January 2026
Hello Pilates People!
I hope that you have all had a peaceful holiday season filled with joy and reflection.
Oftentimes, the New Year is seen as a time for fresh starts and big goals. While this is not a bad thing, I prefer to use it as a chance to reflect on where I've been and where I am headed. For me, it is about going back to my intentions. Who do I want to be as a person, as a wife, as a mother, and as a Pilates teacher? Where do I want to be with my business and financially? How do I want to spend my free time? By leaning into my intentions, I'm able to act more thoughtfully and purposefully, making even the most challenging moments and decisions clearer. I show up more present, more enthusiastic, and I am able to share my brightest energy with those around me.
This month, I am excited to share the work of Megan White, a TPC grad, Pilates Teacher, and beautifully clever mind. In October, she presented her postgraduate research on what health meant to Joseph Pilates. I absolutely loved it. She created a 3-week (21-days builds a habit!) assessment allowing us to observe our personal health trends and build new habits. I am so excited to share this with all of you, as it is really a great way to prioritize your own health by being intentional. I can't wait to hear how you all incorporate this into your lives!
What Did Joe Pilates Say Health Is?
By Megan White
Joseph Pilates had strong and unapologetic views about health. Long before “wellness” became a popular concept, he was already questioning why so many people accepted poor health as normal.

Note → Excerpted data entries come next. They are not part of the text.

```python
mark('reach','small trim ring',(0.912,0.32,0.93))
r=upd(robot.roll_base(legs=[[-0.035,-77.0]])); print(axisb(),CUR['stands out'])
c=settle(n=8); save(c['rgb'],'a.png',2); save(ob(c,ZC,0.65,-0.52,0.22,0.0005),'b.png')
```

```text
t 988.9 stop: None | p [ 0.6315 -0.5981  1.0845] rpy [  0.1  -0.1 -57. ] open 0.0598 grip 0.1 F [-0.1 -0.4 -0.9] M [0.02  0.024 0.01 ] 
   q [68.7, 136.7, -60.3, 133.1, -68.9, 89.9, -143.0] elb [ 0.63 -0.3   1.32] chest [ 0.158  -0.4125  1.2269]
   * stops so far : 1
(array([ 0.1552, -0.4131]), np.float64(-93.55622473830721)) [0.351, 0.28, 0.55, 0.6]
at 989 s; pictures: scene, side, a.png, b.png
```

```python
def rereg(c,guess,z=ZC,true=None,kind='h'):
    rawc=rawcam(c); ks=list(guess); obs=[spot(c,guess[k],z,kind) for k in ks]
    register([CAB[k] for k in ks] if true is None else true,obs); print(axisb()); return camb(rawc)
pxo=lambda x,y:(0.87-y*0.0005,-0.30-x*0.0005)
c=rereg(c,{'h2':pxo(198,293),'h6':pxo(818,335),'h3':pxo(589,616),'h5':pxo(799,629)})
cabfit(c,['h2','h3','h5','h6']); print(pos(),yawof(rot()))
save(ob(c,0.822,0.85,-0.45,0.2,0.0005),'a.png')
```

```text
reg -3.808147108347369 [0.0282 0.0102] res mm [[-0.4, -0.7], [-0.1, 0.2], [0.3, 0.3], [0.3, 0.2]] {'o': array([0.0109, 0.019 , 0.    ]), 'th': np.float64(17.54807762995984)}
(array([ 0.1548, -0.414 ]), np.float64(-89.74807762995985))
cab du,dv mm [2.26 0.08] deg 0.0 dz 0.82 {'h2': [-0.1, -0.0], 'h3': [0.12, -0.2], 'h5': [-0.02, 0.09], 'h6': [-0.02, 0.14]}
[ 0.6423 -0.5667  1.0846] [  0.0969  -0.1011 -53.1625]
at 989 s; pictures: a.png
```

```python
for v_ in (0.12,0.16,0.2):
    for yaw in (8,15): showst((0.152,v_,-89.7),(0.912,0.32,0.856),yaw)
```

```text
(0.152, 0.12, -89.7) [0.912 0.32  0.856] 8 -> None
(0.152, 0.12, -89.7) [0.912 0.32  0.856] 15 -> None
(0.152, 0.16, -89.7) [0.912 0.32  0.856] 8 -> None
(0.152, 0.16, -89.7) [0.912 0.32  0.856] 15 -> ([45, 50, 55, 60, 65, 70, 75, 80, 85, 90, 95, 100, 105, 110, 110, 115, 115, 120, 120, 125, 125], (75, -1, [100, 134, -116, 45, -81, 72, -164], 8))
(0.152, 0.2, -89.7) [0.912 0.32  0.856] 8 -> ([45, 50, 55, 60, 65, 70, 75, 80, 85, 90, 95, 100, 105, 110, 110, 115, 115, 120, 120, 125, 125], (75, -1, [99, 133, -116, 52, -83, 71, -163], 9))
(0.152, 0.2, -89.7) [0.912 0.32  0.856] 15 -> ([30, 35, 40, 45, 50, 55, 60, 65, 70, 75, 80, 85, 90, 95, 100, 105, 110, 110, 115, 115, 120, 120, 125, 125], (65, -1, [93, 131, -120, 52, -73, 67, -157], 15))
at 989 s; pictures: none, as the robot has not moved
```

In his books, Return to Life Through Contrology and Your Health, Pilates outlined a philosophy that went far beyond exercise alone.
Although these books are often required reading in teacher training programs, they are frequently treated as boxes to check rather than texts to study deeply. When we slow down and truly engage with his writing, a clearer and more holistic definition of health emerges.
For Joe Pilates, health was not simply the absence of disease. He believed it was a natural state—something humans are meant to experience when the body and mind function in balance. Poor health, in his view, was largely the result of modern living: shallow breathing, lack of purposeful movement, disconnection from nature, limited sunlight, and weakened community ties.
Across his work, a consistent theme appears: true health depends on a sense of tensegrity, a dynamic balance between several foundational principles. These include breath, movement, the mind-body connection, nature, sunshine, and community. None of these elements stand alone; each supports and strengthens the others.
After months of researching these basic principles, I created a simple assessment tool to help people examine their everyday habits. Many of us believe we are consistently meeting these needs, but when we look more closely, we often realize we are not engaging with them nearly as often as we think—let alone daily.
The assessment is intentionally nonjudgmental. By recording habits honestly, it provides a clear reflection of current patterns. That reflection often leads to greater awareness, mindfulness, and insight. For many students, simply completing the assessment has helped establish a new habit of health—or at the very least, a deeper understanding of the importance of these six foundational ideas of holistic well-being.
As a Pilates teacher, viewing Pilates as more than just exercise continues to shape the way I teach. When Contrology is understood as a holistic system rather than a series of movements, it naturally supports many of these basic needs for health: breath, movement, focus, and integration. With a small shift in awareness—such as being mindful of our environment, sunlight, or sense of connection—we can “stack the method.”
By stacking the method, we meet multiple principles of health at once, with less effort and greater efficiency. In this way, Pilates becomes more than something we do for an hour—it becomes a framework for living well, exactly as Joseph Pilates intended.
To contact Megan to host a workshop or learn more, find her on instagram.com/thecontrologymethod
Download Printable PDF's HERE!
To begin, print Assessment and Worksheets.
Using the first bullseye on the Assessment sheet, place dots within each health category reflecting your current daily habits.
Draw a line connecting each dot to show your health web.
For the next 3 weeks, fill in the boxes of the worksheet.
Try using different colors to fill in the boxes: one for fully completing, one for not completing, and one for partially completing.
Each week notice where you're excelling and where you have room for improvement.
Upon completing the 3rd week, go back to the second bullseye on the Assessment page.
Take time to reflect upon any changes that have occurred and areas where you have improved.
Consider restarting, continuing to reinforce new habits.
Encourage family or friends to join you for the second round, cheering each other and creating new habit stacks together. Share it within your workplace, a friendly challenge for the whole staff. Perhaps a lunchtime walk will lead to a greater team atmosphere, enhanced creativity, and more productivity!